Perinatal depression and anxiety affects up to 20 per cent of mums and 10 per cent of dads. One in seven mothers are diagnosed with postnatal depression alone.
Post and Ante Natal Depression Support and Information Inc (PANDSI) made more than 2600 calls of support to check in with families in 2015. The figure grows by about 20 per cent every year.
With 300 clients on the books – and growing – the organisation is keen to let parents know that help is out there.
"A lot of people ask what causes PND and there's so many factors. What I get asked when I'm out in the field is is it hormonal," PANDSI community development worker Kim Senini said.
"Yes, there could be an element of that, but we call it the perfect storm, it's so many factors. The mother-in-law's giving them a hard time, the baby wasn't well, the baby's premature, the husband's been posted overseas on a posting, lots of things sort of culminate in them having PND."
Lucinda's birth and temperament were, in Ms Warner's words, perfect, but she felt unprepared for the changes in life brought by motherhood.

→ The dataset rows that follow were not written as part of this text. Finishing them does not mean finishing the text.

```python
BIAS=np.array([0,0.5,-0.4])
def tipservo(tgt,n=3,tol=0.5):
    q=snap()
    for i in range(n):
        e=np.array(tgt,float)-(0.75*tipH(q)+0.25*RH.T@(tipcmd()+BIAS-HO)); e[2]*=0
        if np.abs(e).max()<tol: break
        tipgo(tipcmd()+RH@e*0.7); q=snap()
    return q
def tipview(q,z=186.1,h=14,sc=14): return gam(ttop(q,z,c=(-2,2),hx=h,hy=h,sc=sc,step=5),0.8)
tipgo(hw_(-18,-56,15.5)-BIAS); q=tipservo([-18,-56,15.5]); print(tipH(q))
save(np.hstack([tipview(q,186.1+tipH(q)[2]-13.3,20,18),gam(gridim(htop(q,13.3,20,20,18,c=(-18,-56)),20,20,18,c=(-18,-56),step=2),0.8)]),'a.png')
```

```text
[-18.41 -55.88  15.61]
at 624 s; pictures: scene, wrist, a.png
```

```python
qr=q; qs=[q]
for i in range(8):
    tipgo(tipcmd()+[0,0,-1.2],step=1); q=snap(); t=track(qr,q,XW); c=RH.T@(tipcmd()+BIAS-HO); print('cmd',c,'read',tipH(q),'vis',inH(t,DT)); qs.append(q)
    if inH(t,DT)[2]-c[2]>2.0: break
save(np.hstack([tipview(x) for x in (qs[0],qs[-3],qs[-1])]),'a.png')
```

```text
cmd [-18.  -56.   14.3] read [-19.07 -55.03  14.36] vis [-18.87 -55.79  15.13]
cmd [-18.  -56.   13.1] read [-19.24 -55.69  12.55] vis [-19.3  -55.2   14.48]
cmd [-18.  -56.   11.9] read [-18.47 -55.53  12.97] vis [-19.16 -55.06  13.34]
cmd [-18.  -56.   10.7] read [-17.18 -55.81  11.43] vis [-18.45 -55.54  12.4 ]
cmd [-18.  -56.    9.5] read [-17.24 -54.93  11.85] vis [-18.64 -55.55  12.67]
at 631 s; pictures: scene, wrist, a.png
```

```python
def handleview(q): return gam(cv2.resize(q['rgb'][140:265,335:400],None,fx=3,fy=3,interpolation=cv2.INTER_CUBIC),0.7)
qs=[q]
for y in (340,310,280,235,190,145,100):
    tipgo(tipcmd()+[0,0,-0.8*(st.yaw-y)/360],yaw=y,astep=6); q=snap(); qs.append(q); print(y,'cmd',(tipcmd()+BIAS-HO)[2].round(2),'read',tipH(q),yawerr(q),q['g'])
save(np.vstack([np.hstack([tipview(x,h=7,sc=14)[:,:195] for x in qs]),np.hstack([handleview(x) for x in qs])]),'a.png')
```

"I was so confident and so aware of who I was, then all of a sudden no one had prepared me for this whole motherhood thing, and all of a sudden my world had totally changed – in a good way, I wouldn't change a thing – but that was where I started to question myself," Ms Warner said.
"I just felt horrible. I felt like I was trapped. I felt like I was alone even though I knew I wasn't."
Weekly calls from PANDSI have dropped back to fortnightly check-ins since she connected with them in January and Ms Warner said she feels "80 per cent there".
She said she felt the statistics did not reveal the true extent of the issue.
"No one talks about it and that's what frustrates me the most," Ms Warner said.
"We need to open up about it and not make it feel like it's a terrible thing to have, like it's a mental health issue you need to be ashamed of. It's just part of life."
Postnatal Depression and Anxiety Awareness Week runs from November 13 to 19.